Finitely Generated Algebra over Commutative Ring

Question

Let $R$ be a commutative noetherian ring, A a finitely generated $R$-algebra (not necessarily commutative). Let $B$ be a subalgebra of the center $Z(A)$. Assume $A$ is finitely generated $B$-module. Can we show $B$ is finitely generated $R$-algebra?

Answer 1

Yes. When $A$ is commutative, this is known as the Artin-Tate lemma, and the same proof works in general. In detail, let $x_1,\dots,x_n$ generate $A$ as an $R$-algebra and let $y_1,\dots,y_m$ generate $A$ as a $B$-module. We can then choose scalars $b_{ij},b_{ijk}\in B$ such that $$x_i=\sum_j b_{ij}y_j$$ and $$y_iy_j=\sum_k b_{ijk} y_k.$$ Let $B_0\subseteq B$ be the $R$-subalgebra generated by the $b_{ij}$ and $b_{ijk}$, and note that the equations above imply $A$ is still generated by $y_1,\dots,y_m$ as a $B_0$-module (here we use the fact that $B$ is central in $A$, to write any finite product of the $x_i$ as a $B_0$-linear combination of the $y_j$ using the equations above since we can freely pull out the coefficients).
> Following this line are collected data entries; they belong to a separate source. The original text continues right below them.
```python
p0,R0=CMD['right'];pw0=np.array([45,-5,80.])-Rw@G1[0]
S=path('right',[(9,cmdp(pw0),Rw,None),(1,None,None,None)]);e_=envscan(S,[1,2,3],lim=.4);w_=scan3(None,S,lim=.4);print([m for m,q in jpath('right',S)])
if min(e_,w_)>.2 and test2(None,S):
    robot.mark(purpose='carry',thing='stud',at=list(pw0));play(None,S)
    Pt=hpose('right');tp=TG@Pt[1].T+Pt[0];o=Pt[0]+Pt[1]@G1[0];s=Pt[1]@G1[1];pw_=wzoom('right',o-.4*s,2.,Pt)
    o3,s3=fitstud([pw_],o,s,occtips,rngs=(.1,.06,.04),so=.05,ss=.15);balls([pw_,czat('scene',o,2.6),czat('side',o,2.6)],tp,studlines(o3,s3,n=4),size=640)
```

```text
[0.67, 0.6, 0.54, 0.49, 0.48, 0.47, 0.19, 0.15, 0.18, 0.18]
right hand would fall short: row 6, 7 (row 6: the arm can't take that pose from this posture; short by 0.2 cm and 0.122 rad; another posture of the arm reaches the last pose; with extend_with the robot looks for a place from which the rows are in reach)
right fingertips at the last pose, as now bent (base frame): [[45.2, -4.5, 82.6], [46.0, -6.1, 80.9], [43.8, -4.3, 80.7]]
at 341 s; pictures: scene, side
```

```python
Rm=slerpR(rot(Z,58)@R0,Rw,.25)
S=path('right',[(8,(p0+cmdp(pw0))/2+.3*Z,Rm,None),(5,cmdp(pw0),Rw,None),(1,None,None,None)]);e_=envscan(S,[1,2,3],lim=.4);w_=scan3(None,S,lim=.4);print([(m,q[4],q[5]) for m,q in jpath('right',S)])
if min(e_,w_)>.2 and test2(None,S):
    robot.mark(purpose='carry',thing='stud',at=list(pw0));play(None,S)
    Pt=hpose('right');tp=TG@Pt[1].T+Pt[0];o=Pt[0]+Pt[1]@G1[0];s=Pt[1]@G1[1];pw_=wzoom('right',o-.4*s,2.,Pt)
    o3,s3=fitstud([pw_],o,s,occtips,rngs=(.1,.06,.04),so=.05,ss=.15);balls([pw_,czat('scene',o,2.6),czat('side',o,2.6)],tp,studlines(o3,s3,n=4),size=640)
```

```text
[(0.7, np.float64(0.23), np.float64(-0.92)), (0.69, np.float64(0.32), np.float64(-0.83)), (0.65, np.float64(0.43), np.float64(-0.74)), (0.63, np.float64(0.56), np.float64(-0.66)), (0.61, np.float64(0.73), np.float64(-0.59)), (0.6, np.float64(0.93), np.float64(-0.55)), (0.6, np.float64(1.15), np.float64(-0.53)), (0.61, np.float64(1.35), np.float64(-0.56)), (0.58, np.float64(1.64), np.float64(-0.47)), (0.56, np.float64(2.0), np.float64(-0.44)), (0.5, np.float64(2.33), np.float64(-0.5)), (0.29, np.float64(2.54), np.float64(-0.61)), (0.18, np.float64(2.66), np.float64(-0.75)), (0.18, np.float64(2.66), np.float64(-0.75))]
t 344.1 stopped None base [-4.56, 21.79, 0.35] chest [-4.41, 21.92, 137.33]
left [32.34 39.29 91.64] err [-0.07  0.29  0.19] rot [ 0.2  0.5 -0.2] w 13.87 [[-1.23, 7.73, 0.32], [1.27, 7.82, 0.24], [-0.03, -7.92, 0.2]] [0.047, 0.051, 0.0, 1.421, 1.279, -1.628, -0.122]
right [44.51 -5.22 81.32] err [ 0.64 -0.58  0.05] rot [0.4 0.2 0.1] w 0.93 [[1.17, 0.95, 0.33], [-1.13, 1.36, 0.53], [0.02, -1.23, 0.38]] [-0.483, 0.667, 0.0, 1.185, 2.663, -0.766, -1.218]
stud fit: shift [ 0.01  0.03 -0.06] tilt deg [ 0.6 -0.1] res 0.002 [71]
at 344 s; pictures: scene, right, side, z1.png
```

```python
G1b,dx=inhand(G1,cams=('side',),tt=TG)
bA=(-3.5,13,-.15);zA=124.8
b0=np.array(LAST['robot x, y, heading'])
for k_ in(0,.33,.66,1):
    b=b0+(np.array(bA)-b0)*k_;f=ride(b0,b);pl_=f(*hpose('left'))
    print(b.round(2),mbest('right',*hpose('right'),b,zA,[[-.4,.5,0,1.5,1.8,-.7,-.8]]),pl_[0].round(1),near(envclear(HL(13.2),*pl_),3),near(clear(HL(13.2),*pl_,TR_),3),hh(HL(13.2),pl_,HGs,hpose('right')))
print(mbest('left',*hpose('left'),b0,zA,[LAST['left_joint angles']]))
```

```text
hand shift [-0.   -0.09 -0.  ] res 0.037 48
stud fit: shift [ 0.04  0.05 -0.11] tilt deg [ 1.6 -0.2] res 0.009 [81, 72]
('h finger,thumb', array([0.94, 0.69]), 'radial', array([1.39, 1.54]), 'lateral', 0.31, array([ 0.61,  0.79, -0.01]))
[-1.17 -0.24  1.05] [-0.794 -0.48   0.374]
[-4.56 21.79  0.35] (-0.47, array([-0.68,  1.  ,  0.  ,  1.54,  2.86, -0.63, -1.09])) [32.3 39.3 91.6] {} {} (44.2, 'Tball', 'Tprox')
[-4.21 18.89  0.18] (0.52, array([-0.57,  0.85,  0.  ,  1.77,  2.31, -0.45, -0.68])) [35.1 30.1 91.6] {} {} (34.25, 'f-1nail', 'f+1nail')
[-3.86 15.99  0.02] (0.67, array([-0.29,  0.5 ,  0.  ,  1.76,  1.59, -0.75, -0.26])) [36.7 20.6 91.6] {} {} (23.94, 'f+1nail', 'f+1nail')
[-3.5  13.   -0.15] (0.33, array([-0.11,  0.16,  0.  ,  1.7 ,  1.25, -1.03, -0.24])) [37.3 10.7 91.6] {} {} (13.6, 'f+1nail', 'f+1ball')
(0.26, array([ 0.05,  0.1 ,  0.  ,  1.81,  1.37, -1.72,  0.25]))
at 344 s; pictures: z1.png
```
Moreover, since $B_0$ is a finitely generated commutative $R$-algebra, it is a Noetherian ring by the Hilbert basis theorem, and hence $B$ is also finitely generated as a $B_0$-module. Since $B_0$ is a finitely generated $R$-algebra, this implies $B$ is also a finitely generated $R$-algebra.